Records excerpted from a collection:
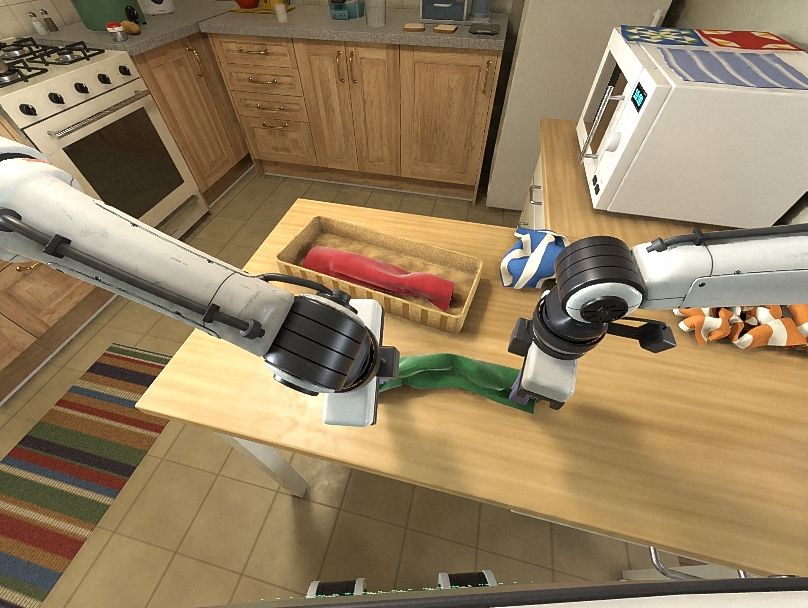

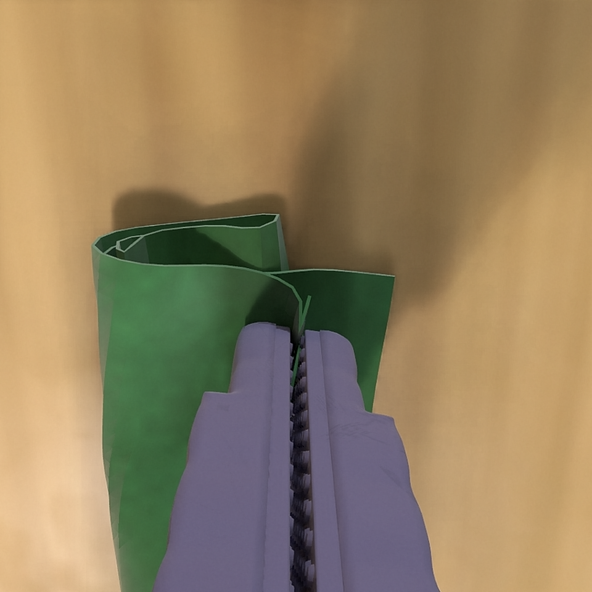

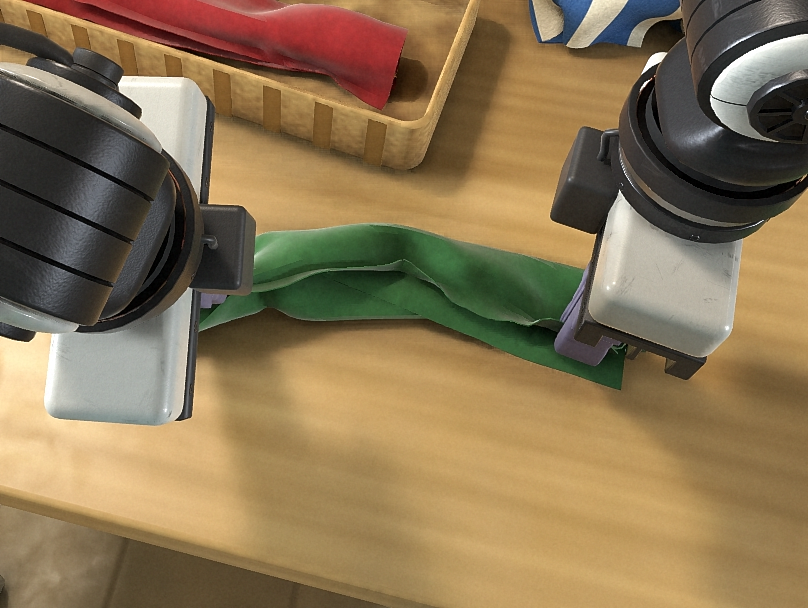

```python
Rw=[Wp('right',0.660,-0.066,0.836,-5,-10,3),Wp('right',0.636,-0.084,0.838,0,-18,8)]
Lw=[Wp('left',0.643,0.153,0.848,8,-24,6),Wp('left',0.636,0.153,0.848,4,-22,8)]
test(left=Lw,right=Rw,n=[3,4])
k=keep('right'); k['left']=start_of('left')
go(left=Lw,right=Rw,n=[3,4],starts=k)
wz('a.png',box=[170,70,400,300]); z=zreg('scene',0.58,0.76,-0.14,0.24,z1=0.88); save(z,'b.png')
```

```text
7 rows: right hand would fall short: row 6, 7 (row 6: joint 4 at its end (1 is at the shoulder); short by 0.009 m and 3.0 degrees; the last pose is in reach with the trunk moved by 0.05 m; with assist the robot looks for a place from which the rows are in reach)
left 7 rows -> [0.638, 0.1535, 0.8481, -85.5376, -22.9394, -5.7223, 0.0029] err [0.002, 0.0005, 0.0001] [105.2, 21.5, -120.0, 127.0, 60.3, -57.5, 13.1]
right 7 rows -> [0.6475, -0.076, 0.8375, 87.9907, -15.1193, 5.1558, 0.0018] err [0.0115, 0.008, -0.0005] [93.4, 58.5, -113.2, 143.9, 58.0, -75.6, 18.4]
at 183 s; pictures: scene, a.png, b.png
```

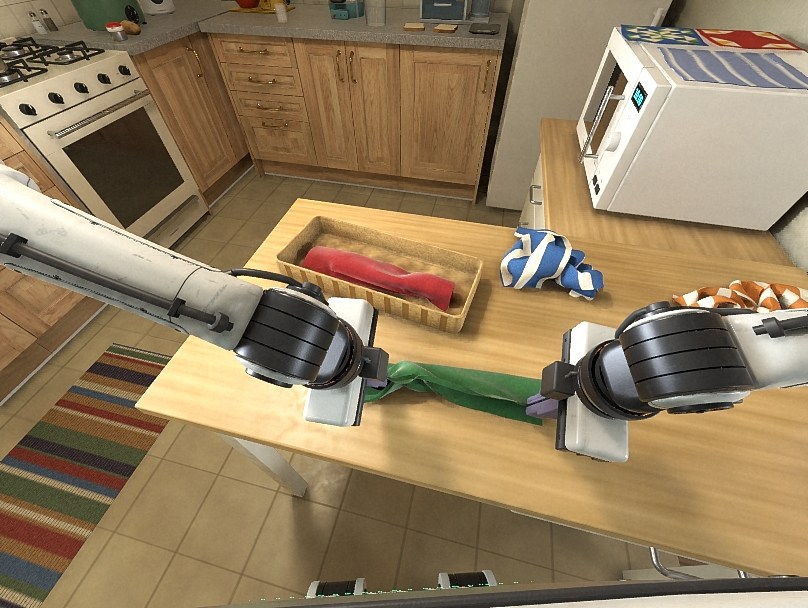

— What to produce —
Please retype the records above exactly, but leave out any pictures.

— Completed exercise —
```python
Rw=[Wp('right',0.660,-0.066,0.836,-5,-10,3),Wp('right',0.636,-0.084,0.838,0,-18,8)]
Lw=[Wp('left',0.643,0.153,0.848,8,-24,6),Wp('left',0.636,0.153,0.848,4,-22,8)]
test(left=Lw,right=Rw,n=[3,4])
k=keep('right'); k['left']=start_of('left')
go(left=Lw,right=Rw,n=[3,4],starts=k)
wz('a.png',box=[170,70,400,300]); z=zreg('scene',0.58,0.76,-0.14,0.24,z1=0.88); save(z,'b.png')
```

```text
7 rows: right hand would fall short: row 6, 7 (row 6: joint 4 at its end (1 is at the shoulder); short by 0.009 m and 3.0 degrees; the last pose is in reach with the trunk moved by 0.05 m; with assist the robot looks for a place from which the rows are in reach)
left 7 rows -> [0.638, 0.1535, 0.8481, -85.5376, -22.9394, -5.7223, 0.0029] err [0.002, 0.0005, 0.0001] [105.2, 21.5, -120.0, 127.0, 60.3, -57.5, 13.1]
right 7 rows -> [0.6475, -0.076, 0.8375, 87.9907, -15.1193, 5.1558, 0.0018] err [0.0115, 0.008, -0.0005] [93.4, 58.5, -113.2, 143.9, 58.0, -75.6, 18.4]
at 183 s; pictures: scene, a.png, b.png
```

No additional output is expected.